Tag Archives: Regency romance

The Not So Romantic Regency

It is easy to think of the Regency as romantic – duels, elopements, dashing bucks and gorgeous gowns. But the slang of the period soon dispels that, as do the some of the images of the time, unlike Rowlandson’s The Embrace above. (I do love how he always includes a dog).

Grose’s Dictionary of the Vulgar Tongue pulls no punches with the slang for marriage – For a man it was to “be in parson’s mousetrap”, “to live under the cat’s foot”, “to be yoked”. The wife and children were “heavy baggage” (as this father below is finding) and, as like as not, the husband would be tied to a “buttock and tongue” or a “crooked rib”. There’s no indication of how the women involved thought of it – slang was for men.
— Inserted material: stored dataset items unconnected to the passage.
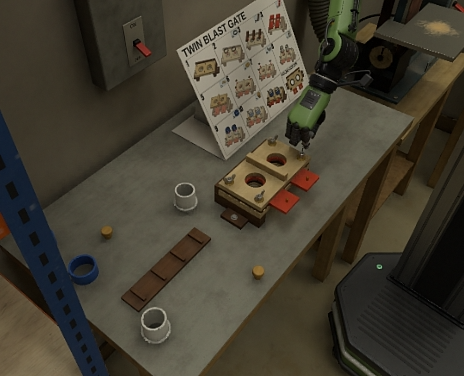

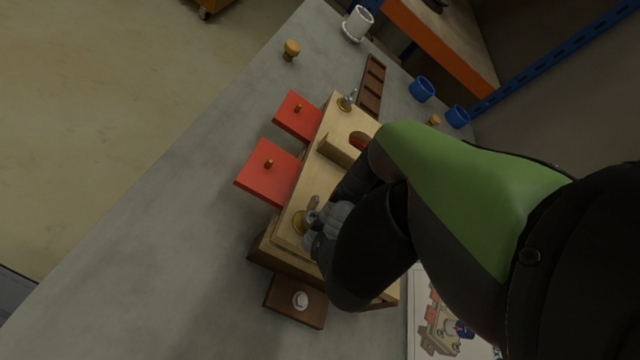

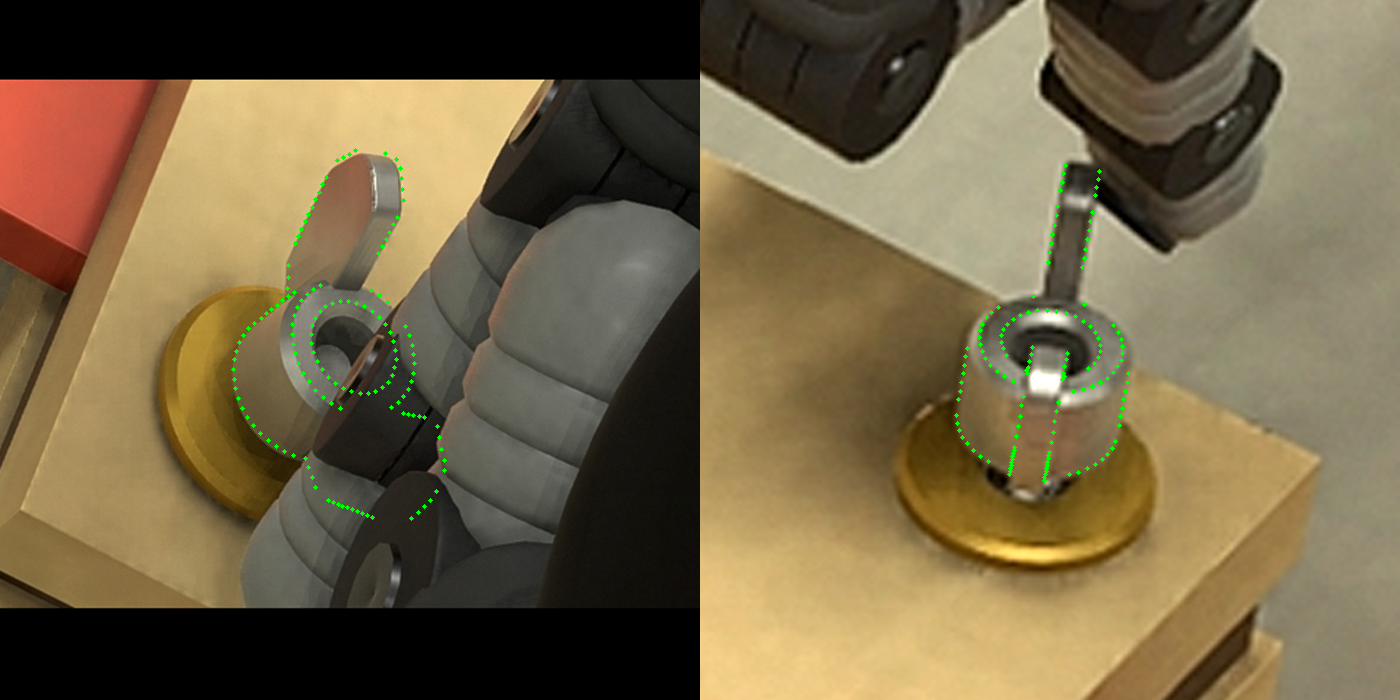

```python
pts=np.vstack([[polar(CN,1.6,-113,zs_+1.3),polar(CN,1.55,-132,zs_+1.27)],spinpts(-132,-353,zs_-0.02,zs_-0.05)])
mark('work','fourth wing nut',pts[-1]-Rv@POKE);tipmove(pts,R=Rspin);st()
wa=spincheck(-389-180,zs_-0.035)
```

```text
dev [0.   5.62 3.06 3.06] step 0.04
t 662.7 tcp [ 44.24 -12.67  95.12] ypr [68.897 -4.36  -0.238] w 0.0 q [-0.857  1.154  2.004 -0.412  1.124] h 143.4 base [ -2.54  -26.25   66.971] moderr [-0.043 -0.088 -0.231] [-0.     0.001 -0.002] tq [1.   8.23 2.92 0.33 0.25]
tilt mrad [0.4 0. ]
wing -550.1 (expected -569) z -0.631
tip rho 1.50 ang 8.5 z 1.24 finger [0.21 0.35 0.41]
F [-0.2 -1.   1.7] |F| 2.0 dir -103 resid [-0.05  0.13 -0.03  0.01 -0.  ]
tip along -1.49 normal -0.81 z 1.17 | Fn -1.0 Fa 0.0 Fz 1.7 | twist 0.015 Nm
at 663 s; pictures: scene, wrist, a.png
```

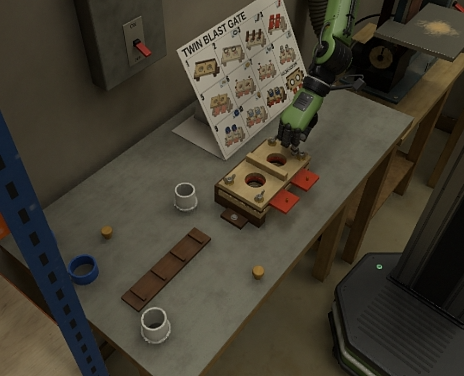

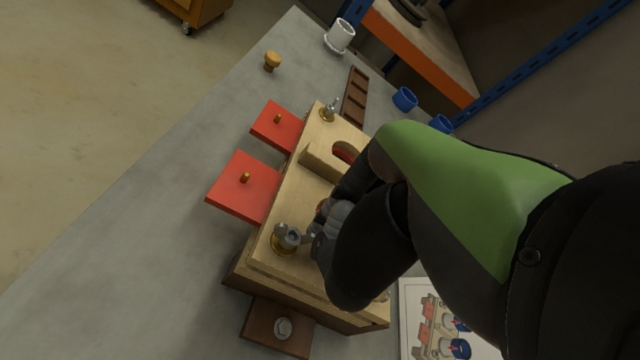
Young ladies might dream of romance, like this one shown on a fan playing “loves me, loves me not” with daisy petals while a young man passes by.

They might send or receive love notes like these from the French print series Modes et Manières.

But there were plenty of warnings about how romance, or the lack of it, might end. This fan shows all sorts of dire situations – the horrors of being left a spinster with only cats for company, the fact that you can’t trust a young man as far as you can throw him or the risk that your romantic young husband recoils in horror from the responsibility of a family.

But perhaps it will all end with a kiss. Happy Valentine’s Day!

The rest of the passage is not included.